Ces images de soleil, de farniente et de mondanités sur papier glacé suffiraient au bonheur de bien des rivages. La somptueuse ceinture côtière de la Sardaigne ne saurait cependant gommer l’essentiel de cette île, son coeur : des paysages grandioses, des traditions restées étonnamment vivantes et des vestiges millénaires.
Allongée au flanc de la botte italienne, à 11 kilomètres seulement de la Corse et 180 de Naples, cette soeur jumelle de la Sicile mêle plaines exceptionnellement fertiles (elle fut pendant des siècles l’un des greniers à blé de l’Empire romain) et massifs montagneux, qui la protègent des turbulences du monde. Sitôt quittée la côte, une route asphaltée pique vers un village brûlé de soleil, accroché aux premières pentes des collines.
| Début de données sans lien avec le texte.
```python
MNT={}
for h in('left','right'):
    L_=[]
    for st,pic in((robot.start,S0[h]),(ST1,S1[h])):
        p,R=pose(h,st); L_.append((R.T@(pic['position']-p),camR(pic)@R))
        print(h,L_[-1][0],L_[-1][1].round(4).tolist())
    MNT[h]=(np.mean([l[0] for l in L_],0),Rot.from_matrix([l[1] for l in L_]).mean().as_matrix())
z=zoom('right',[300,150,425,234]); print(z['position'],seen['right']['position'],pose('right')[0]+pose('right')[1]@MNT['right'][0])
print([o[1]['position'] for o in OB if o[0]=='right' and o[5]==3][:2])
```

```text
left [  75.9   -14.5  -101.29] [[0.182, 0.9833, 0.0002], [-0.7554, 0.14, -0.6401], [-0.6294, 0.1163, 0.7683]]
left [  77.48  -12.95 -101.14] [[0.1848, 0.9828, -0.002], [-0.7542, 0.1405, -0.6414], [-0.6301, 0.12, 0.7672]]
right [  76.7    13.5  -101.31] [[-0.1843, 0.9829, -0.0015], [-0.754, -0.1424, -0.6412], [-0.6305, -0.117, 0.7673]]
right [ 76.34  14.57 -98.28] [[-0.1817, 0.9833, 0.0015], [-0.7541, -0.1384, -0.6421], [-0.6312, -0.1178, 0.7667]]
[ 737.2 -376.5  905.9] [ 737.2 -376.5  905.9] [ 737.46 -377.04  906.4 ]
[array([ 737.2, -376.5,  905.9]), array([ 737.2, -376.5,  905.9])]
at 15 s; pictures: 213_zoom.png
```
Bientôt, des chemins plus ou moins empierrés escaladent le massif. La Land Rover tangue, roule, plonge et se redresse pour franchir un fossé, se faufile entre les chênes-verts et les genévriers, grimpe jusqu’au sommet d’un piton d’où moutonne une mer de verdure. Pas un village à l’horizon. Aucun signe de vie, à l’exception des chèvres et de leurs bergers, qui partagent volontiers le cochon de lait cuit à la broche et le pecorino, le fromage de brebis local.
Chemin faisant, il arrive qu’on aperçoive des mouflons, des cerfs ou des sangliers errant dans ces solitudes odorantes de toutes les herbes de la Méditerranée. On est certain, en revanche, de découvrir, noyés dans la végétation, de mystérieux monuments préantiques. « Domus de janas », maisons de fées, en fait des tombes creusées dans le rocher.
Et surtout d’énigmatiques « nuraghe », énormes tours tronquées édifiées à l’âge du bronze, on ne sait trop pour quel usage, temple ou demeure fortifiée. Certaines dépassent les 20 mètres de hauteur. On en recense environ 7 000 la plupart dressées aux endroits les plus élevés, mais aussi à l’entrée des vallées et le long des sentiers. Si nombreuses que la Sardaigne en a fait son emblème.
Une simple balade dans les grandioses massifs du Gennargentu et de la Barbagia, avec quelques stops à Nuoro, Oliena ou Orgosolo, ancien fief des bandits d’honneur, entrouvre la porte sur une île ancestrale, hospitalière, à l’antique, les yeux dans les yeux. Cette Sardaigne-là, on le comprend vite, a beaucoup à raconter.